Madoff Was Not Jeffry Picower’s First Ponzi Scheme Experience

Jeffry Picower, who died in 2009, was the biggest beneficiary of the Bernard L. Madoff Investment Securities fraud. He is accused of taking out $7.2 billion of other investors’ money in the Ponzi scheme during two-plus decades by Irving Picard, the court-appointed trustee in the liquidation of Madoff’s investment firm. Prior to his death, Picower denied any knowledge of the fraud and claimed he was a Madoff victim.

But Bernard L. Madoff Investment Securities was not Picower’s first brush with a Ponzi scheme. Picower had experienced a smaller-scale fraud that operated in a similar fashion some 30 years before Madoff pleaded guilty on all counts. According to court records stored on microfiche in the basement of Manhattan’s New York state court, Picower was a victim of a Ponzi scheme perpetrated by Adela Holzer in the 1970s.
A prominent Broadway producer who backed hits like Hair and Lenny, Holzer was also a Ponzi schemer who lured New York investors into fake business deals abroad with promised returns of 50%. The Wall Street Journal described her at the time as having “an aura about her much like that of Jay Gatsby, the F. Scott Fitzgerald character whose life and business deals were steeped in the glitter of wealth and romanticism.”

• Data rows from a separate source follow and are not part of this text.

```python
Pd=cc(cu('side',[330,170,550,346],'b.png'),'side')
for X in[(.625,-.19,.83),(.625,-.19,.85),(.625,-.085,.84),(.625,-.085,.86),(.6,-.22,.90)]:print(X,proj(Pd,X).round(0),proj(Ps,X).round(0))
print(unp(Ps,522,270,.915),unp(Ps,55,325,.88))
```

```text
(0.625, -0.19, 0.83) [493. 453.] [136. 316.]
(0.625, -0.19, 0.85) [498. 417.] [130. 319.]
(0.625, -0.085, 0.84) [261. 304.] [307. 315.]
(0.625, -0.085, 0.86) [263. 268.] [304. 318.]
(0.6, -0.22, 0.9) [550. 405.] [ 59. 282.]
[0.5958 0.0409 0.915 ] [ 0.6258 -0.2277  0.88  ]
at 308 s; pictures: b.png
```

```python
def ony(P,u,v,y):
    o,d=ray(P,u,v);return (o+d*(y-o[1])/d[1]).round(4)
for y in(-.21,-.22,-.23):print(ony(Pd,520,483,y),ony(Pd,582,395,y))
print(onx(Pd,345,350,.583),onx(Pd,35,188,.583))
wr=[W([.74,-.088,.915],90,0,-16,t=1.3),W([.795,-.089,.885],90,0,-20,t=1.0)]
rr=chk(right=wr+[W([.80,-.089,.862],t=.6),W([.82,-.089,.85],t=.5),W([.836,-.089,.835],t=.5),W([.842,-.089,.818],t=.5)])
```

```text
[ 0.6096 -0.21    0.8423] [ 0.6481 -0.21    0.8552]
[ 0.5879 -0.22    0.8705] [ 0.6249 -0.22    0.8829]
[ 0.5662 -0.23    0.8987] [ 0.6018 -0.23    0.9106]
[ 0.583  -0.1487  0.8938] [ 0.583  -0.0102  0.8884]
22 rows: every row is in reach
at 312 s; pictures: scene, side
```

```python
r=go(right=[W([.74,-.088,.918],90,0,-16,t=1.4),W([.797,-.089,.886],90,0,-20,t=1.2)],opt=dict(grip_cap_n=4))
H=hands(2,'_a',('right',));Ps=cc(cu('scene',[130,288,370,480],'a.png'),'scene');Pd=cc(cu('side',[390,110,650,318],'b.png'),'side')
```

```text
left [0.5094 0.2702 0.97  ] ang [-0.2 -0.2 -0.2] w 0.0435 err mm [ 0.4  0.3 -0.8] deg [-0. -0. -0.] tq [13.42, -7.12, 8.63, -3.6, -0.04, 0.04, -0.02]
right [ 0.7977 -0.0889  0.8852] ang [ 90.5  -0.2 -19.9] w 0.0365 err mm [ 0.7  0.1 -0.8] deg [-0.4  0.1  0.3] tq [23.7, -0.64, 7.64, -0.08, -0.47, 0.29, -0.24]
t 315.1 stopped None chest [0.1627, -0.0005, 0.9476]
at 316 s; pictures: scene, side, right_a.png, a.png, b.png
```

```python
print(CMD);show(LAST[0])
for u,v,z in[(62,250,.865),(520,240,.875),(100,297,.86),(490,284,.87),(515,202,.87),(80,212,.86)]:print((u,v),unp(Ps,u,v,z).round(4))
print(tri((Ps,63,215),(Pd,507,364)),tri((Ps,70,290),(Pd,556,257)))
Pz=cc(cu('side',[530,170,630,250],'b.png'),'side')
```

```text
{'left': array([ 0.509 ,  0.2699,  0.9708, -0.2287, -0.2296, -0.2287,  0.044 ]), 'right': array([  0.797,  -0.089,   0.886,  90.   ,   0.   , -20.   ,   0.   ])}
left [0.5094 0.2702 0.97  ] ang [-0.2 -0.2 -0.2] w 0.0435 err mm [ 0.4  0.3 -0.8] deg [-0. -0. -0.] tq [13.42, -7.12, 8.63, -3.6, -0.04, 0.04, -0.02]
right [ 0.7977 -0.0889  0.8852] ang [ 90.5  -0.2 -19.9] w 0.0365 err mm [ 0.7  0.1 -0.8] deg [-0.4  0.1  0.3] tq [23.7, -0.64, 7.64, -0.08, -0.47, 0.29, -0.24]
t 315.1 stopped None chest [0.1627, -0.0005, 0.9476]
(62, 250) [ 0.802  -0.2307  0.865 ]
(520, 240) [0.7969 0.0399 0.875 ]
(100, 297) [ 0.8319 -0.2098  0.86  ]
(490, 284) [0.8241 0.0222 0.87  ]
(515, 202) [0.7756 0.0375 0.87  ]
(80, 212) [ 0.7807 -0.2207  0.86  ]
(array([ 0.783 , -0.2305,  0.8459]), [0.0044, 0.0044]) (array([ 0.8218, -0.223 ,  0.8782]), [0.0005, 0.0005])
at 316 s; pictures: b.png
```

Holzer managed to get Picower to invest $616,000 in 1976, court records show. Picower thought he was investing in an Indonesian export-import business and real estate in Spain. By March 1977 Holzer reported Picower had profits of $253,000, but he was able to get back only $67,000 before the scheme imploded, according to court records. Picower sued Holzer, but the lawsuit was stayed by a bankruptcy proceeding.

Holzer was convicted in 1979 of seven counts of grand larceny and as a result spent two years in a New York state prison. In hading out his sentence, Justice Richard Denzer was quoted in the New York Times as saying Holzer had operated “the classic Ponzi scheme,” in which initial investors were paid off with the funds taken from subsequent investors.

“I was constantly being told orally, and in written communications from Holzer that ventures in which I had invested in had concluded at substantial profits,” Picower said in a 1977 affidavit. “The falsity of these representations was concealed from me.”

Picower was litigating over the Holzer scam when he made his first investments with Madoff. Three decades later Picower would again claim he had been duped by a Ponzi schemer.

Picower’s experience with Holzer only seems to add to the Picower mystery, which is explored in the current issue of Forbes. In his lawsuit against Picower, Picard claims that Picower, as a sophisticated investor, knew or should have known about the fraud because of various red flags. In legal papers, Picower’s lawyers say Picard’s “villainous portrayal of Mr. Picower is unsupported by facts.”

Does the fact that Picower got caught in a Ponzi scheme in the 1970s make it more unlikely that Picower was unaware of what was going on with Madoff since he had been put on notice about the possibility through personal life experience? Or does it show that Picower was predisposed to getting caught in such an investment scam? Or is it not really material information? He lost money the first time, but allegedly made $7 billion the second time. Both times he claims he didn’t know.

As for Holzer, she was released from her third stint in prison in June following eight years in a New York state prison. She is currently on parole supervision. She had been found guilty in 2002 of grand larceny after she took money from immigrants in return for bogus promises to help them get green cards. In 1990 she went to the New York state pokey for four years, pleading guilty to taking $4 million from investors who she promised would make a fortune from deals backed by her fake secret marriage to David Rockefeller.